NOAA’s 2022 Arctic Report Card provides a detailed breakdown of how climate change is reshaping the region and how it is heating up faster than any other part of the world.
This year’s Arctic Report Card also features a chapter about how these environmental changes are felt by Arctic indigenous people, and how their communities are working to address them.
The 15th chapter of the report card describes how warming air temperatures, shrinking sea ice, shorter periods of snow cover, increased wildfire, rising levels of precipitation and changes in animal migration patterns and their abundance profoundly affect the safety, food security, health, economic well-being and cultural traditions of indigenous people.
Jackie Qatalina Schaeffer, a co-author of the chapter, director of climate initiatives for the Alaska Native Tribal Health Consortium and an Inupiaq from Kotzebue, Alaska, said, “Living and innovating in Arctic environments over millennia, indigenous peoples have evolved holistic knowledge that provides resilience and sustainability. Addressing the unprecedented environmental change requires listening to one another, aligning values and collaborating together as communities, businesses, governments, Indigenous and non-Indigenous scientists and decision-makers.”
Rick Spinrad, NOAA Administrator, said, “With this important new chapter and other timely additions, the 2022 Arctic Report Card underscores the urgency to confront the climate crisis by reducing greenhouse gasses and taking steps to be more resilient. The report provides observations and analysis to help build a climate-ready nation in a region on the front lines of climate change.”
Compiled by 147 experts from 11 nations, the report card includes three sections: Vital Signs, Indicators and Frostbites. Vital Signs provides annual updates on key topics. This year, a chapter on precipitation has been added, reflecting an improvement in available data and showing the dramatic increase in precipitation across the Arctic in recent decades. Indicators explores topics that are periodically updated, and the Frostbites section reports on new and emerging issues.

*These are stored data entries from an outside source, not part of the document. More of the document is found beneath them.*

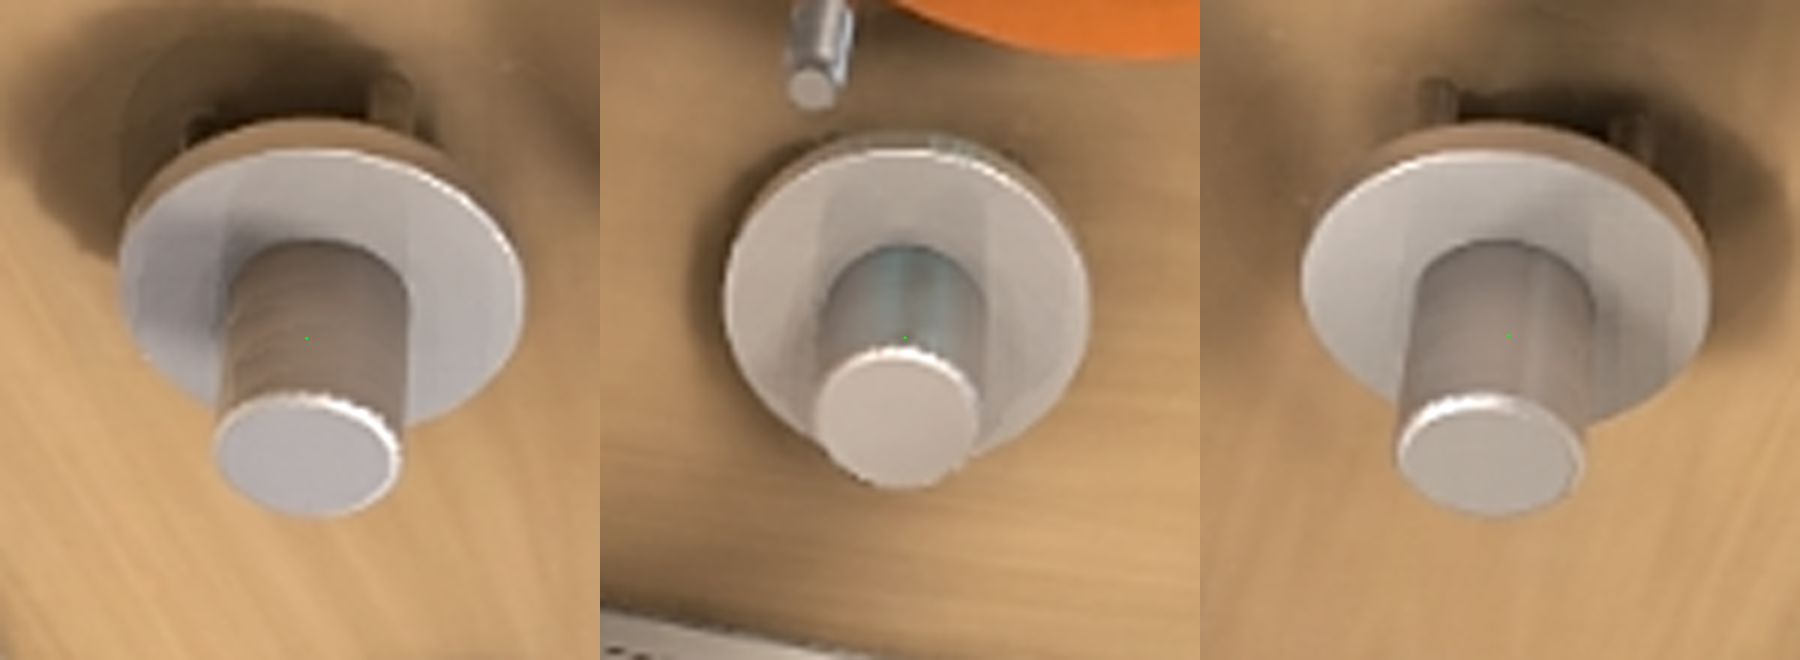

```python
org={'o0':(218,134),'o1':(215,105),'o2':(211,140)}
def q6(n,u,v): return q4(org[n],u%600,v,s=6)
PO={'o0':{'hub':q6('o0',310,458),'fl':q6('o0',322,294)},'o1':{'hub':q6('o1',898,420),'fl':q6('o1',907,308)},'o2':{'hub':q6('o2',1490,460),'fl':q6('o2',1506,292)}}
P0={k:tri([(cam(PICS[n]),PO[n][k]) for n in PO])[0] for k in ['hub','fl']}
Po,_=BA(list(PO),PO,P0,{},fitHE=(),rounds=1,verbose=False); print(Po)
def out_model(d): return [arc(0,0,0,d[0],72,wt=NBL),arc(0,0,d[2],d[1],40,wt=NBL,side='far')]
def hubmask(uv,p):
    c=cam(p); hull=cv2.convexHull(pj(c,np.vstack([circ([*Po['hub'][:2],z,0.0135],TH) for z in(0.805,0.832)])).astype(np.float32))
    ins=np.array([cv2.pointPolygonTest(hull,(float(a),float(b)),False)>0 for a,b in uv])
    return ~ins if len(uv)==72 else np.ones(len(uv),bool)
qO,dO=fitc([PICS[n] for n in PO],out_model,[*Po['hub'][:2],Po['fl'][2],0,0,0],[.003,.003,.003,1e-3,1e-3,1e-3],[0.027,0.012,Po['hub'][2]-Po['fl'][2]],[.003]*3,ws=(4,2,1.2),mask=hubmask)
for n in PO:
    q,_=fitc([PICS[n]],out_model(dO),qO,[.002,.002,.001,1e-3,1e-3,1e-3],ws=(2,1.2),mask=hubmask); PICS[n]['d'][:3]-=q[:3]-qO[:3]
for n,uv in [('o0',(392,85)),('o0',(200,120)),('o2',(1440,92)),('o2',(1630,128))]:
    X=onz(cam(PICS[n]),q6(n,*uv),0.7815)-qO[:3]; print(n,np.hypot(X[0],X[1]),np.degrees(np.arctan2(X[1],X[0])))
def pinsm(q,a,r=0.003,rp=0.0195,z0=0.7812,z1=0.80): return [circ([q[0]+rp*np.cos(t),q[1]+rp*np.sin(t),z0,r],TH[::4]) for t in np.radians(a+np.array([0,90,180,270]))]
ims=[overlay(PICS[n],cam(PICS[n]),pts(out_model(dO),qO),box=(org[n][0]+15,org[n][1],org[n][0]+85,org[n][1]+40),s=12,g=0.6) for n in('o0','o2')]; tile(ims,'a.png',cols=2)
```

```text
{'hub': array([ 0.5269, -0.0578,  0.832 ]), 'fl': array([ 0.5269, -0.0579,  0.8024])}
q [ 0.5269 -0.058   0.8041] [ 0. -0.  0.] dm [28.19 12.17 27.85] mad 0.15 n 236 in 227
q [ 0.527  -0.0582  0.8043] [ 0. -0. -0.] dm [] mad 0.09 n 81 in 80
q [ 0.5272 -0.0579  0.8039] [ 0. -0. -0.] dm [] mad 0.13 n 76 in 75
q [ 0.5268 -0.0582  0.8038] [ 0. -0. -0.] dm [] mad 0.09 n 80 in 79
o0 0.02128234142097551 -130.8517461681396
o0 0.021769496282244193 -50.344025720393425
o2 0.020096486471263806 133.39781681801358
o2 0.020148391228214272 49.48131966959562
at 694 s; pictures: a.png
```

Major findings in this year’s report include:
Arctic annual air temperatures from October 2021 to September 2022 were the sixth warmest dating back to 1900, continuing a decades-long trend in which Arctic air temperatures have warmed faster than the global average. The Arctic’s seven warmest years since 1900 have been the last seven years.
Arctic sea ice extent (coverage) was higher than many recent years, but much lower than the long-term average. Multiyear ice extent, sea-ice thickness and volume rebounded after a near-record low in 2021, but was below conditions in the 1980s and 1990s, with older ice extremely rare. Open water developed near the North Pole for much of the summer, allowing polar-class tourist and research vessels easy access. The Northern Sea Route and Northwest Passage were also largely open.

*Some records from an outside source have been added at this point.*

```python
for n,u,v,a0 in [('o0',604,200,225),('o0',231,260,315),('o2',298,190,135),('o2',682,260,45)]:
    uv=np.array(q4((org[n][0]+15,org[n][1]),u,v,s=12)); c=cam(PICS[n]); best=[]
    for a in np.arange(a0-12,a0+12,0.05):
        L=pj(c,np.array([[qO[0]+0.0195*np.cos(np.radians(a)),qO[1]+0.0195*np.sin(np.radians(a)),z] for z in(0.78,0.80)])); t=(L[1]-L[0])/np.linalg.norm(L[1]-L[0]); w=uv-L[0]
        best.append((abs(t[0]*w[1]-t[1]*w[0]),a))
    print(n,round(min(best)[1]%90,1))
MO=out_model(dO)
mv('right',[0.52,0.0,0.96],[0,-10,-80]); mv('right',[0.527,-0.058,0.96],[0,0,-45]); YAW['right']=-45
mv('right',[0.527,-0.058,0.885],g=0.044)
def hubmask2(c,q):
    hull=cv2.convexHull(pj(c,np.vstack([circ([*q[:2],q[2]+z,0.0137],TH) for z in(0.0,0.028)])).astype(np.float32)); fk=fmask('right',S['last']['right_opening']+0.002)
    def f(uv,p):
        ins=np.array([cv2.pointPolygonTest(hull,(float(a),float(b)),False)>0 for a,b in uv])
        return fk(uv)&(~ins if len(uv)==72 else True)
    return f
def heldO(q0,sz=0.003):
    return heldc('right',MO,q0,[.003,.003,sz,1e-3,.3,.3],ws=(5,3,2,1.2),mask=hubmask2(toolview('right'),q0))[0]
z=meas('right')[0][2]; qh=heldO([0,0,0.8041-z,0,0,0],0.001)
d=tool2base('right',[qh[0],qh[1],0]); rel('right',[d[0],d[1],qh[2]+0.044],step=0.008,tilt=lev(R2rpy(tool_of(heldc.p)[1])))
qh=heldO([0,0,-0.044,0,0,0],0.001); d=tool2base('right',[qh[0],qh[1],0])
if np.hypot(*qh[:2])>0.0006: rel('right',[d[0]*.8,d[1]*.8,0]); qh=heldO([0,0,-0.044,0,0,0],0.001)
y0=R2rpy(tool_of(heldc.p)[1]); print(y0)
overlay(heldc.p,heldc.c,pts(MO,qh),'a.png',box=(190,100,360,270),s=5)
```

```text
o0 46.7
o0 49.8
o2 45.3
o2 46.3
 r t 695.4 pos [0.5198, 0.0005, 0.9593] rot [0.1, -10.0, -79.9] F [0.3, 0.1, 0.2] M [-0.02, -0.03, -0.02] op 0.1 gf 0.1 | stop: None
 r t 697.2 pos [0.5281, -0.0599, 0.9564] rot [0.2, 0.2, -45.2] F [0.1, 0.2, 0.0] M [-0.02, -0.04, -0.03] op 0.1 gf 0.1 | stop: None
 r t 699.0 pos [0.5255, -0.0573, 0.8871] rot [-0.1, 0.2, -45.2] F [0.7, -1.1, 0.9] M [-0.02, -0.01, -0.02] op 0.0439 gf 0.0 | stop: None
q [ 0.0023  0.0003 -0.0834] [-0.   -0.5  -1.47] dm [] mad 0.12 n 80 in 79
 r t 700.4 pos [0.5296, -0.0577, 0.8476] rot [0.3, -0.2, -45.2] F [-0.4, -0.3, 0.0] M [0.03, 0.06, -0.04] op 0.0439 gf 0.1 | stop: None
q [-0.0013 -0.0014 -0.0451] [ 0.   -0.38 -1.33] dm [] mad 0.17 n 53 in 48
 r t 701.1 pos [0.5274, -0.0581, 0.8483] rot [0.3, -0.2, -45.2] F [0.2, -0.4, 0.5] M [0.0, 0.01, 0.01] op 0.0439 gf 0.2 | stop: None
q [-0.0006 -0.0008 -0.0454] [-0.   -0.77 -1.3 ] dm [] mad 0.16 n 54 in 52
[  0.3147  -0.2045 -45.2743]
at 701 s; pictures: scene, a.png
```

Satellite records from 2009 to 2018 show increasing maritime ship traffic in the Arctic as sea ice declines. The most significant increases in traffic are occurring among ships traveling from the Pacific Ocean through the Bering Strait and Beaufort Sea.
The 2021-2022 Arctic snow season saw a combination of above-average snow accumulation but early snowmelt, consistent with long-term trends of shortening snow seasons in several areas.
Wetter-than-normal conditions predominated over much of the Arctic from October 2021 to September 2022. Precipitation has increased significantly since the 1950s across all seasons and data sets. Heavy precipitation events are more common in the North Atlantic subarctic, while much of the central Arctic shows increases in consecutive wet days and decreases in consecutive dry days.
Typhoon Merbok, which was fueled by unusually warm water in the north Pacific, dramatically shaped 2022 in the Bering Sea region. Merbok struck the west coast of Alaska in mid-September, bringing a destructive storm surge that caused homes to break loose from foundations and damaged infrastructure in several coastal and river communities.
The Greenland ice sheet lost ice in 2022, the 25th consecutive year of ice loss. In September 2022, the Greenland ice sheet had unprecedented late-season warming, creating surface melt conditions over 36% of the ice sheet on September 3, including the Greenland ice sheet’s summit at 10,500ft. This followed a July 18 large surface melt event observed across 42% of the Greenland ice sheet surface.
August 2022 sea surface temperatures continued to show a warming trend that has been observed since 1982 for much of the ice-free Arctic Ocean. In the Barents and Laptev seas, August 2022 mean sea surface temperatures were 3.5°F to 5.5°F (2°C to 3°C) warmer than 1991–2020 August mean values, while unusually cool August sea surface temperatures of 5.4°F (3°C) below the trend occurred in the Chukchi Sea, likely driven by late-summer sea ice in the region that was kept in place by the winds.
Matthew Druckenmiller, a research scientist with the National Snow and Ice Data Center and the lead editor of the 2022 Arctic Report Card, said, “The Arctic remains a varied and expansive region to monitor, especially as widespread disturbances unfold and seasons shift. To understand its transition, we need local to international partnerships, especially with Arctic peoples and Indigenous communities, who are vital to the use of diverse observations and knowledge, as well as to identifying solutions to long-term climate impacts and abrupt disturbances.”